Je remercie chaleureusement Estelle Hamelin des Éditions Mnémos de m'avoir proposé ce roman en service de presse. Il s'agit là du 3ème roman d'Auriane Velten, mais c'est le premier que j'ai lu de l'autrice. Autant dire tout de suite que je compte bien découvrir les autres !

Mots clefs

Littérature de l'imaginaire - fantasy urbaine - croyances - mythes - mythologies - légendes - religions - pop culture - mystère - feelgood - résilience - allégories - imaginaire - société - peur de mourir - amitié - identité - humanité - imagination

Auriane Velten, c'est-comme-ça, Éditions Mnémos, 19 mars 2025

Mon retour

Derrière son titre mystérieux, C’est-comme-ça propose une réécriture de mythes, légendes, religions et pop culture, le tout en une fantasy urbaine qui fleure bon le feelgood. Auriane Velten a instauré un concept original en donnant vie aux dieux et déesses des religions, aux personnages de pop culture ou encore aux créatures de légendes. À l’instar de l’être dont je ne me souviens plus du nom qui devient tangible en fonction de la foi mise en lui, ces figures gagnent en intensité. En effet, si elles sont invisibles à nos yeux humains, plus l’on pense à elles, et plus elles peuvent se matérialiser. Ce sont les croyances.

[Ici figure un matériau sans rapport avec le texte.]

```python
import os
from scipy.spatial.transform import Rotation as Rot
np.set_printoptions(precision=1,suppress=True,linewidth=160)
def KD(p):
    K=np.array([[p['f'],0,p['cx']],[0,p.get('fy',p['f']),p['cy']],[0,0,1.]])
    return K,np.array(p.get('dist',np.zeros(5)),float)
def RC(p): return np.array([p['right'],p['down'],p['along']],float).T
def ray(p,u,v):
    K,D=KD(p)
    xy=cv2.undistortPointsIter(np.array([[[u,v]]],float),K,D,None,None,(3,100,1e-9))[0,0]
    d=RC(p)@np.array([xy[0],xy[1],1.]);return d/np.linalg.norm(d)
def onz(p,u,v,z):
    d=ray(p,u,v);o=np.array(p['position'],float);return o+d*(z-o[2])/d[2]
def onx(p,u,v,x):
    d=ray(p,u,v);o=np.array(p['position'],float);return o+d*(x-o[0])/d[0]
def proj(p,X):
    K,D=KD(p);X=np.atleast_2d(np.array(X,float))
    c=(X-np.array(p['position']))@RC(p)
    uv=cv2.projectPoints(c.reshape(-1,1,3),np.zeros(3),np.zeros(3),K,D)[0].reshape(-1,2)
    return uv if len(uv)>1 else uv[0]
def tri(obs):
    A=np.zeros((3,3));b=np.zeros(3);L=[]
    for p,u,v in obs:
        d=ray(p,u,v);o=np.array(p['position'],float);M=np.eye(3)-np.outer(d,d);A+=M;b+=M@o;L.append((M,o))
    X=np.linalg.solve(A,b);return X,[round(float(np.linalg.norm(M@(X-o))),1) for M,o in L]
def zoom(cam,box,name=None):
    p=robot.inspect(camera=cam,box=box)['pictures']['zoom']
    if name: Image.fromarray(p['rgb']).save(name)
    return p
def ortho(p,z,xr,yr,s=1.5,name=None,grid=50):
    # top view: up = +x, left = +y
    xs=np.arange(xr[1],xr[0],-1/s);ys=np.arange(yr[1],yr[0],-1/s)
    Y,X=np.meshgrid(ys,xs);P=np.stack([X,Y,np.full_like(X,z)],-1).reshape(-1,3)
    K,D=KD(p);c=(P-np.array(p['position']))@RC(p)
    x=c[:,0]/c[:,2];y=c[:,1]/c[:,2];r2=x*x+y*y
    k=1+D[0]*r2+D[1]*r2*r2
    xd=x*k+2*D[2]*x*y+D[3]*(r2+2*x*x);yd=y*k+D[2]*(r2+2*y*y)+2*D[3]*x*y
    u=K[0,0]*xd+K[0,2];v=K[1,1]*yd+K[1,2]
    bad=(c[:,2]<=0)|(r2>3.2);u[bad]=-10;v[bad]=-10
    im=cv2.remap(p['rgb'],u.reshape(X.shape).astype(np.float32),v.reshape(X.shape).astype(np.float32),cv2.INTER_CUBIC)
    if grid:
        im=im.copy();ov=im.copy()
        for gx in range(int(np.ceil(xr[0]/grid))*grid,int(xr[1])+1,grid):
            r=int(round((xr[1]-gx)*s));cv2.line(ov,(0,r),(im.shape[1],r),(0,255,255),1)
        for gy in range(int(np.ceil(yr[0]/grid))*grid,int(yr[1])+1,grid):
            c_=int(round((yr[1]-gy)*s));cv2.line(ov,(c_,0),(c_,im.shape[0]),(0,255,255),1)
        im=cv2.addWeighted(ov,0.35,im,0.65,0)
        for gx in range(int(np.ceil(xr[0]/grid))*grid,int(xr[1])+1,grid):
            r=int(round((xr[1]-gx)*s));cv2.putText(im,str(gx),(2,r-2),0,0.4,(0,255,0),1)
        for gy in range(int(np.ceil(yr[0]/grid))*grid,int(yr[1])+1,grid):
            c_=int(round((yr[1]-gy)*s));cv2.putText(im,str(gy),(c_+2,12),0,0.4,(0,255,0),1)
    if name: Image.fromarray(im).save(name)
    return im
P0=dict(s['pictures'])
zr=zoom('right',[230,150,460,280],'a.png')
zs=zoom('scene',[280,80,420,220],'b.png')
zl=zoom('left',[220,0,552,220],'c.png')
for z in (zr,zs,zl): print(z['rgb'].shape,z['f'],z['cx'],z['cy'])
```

La foi en elle s’est modernisée avec le temps, après les prières et offrandes qui les nourrissent (et cette image à elle-seule renvoie directement au panthéon grec), aujourd’hui ce sont les films, les livres, les comédies musicales etc qui deviennent comme des artéfacts, car d’eux dépend la pérennité des croyances. Parce oui, elles peuvent « mourir », c’est-à-dire disparaître, si la foi en elles s’étiole.

Tout cela, nous le comprenons en suivant Cass, alias la Cassandre de la mythologie grecque, la prophétesse maudite. Du fait que personne ne croit en ses prédictions, Cass est une croyance solitaire, même si elle a pour meilleure amie Lyté, alias Clytemnestre qui l’assassine dans le récit de Troy. C’est dans ces paradoxes que naît la force du roman d’Auriane Velten : l’un des premiers thèmes marquant qui m’a sauté aux yeux est bien celui de l’identité.

Si les croyances prennent l’apparence décrite à travers une œuvre (sculpture, écrit saint, peinture, livre etc), est-ce que cela les représente réellement ? Elles ont leur propre vie, leurs propres émotions et désirs qui diffèrent de ce qui a été établi. Ces images antérieures leur collent toutefois littéralement à la peau. Ainsi, Cass, moquée et non crue, demeure seule, panique dès qu’Apollon, son ennemi juré, se trouve dans les parages ou pourrait lui envoyer de tortionnaires visions.

J’ai adoré que Cass ne se sente pas l’étoffe d’une héroïne (un peu comme un certain Bastien dans La Forêt des araignées tristes de Colin Heine), elle se révèle avec ses faiblesses et ses failles, et nous suivons son inspirante évolution tout au long du récit.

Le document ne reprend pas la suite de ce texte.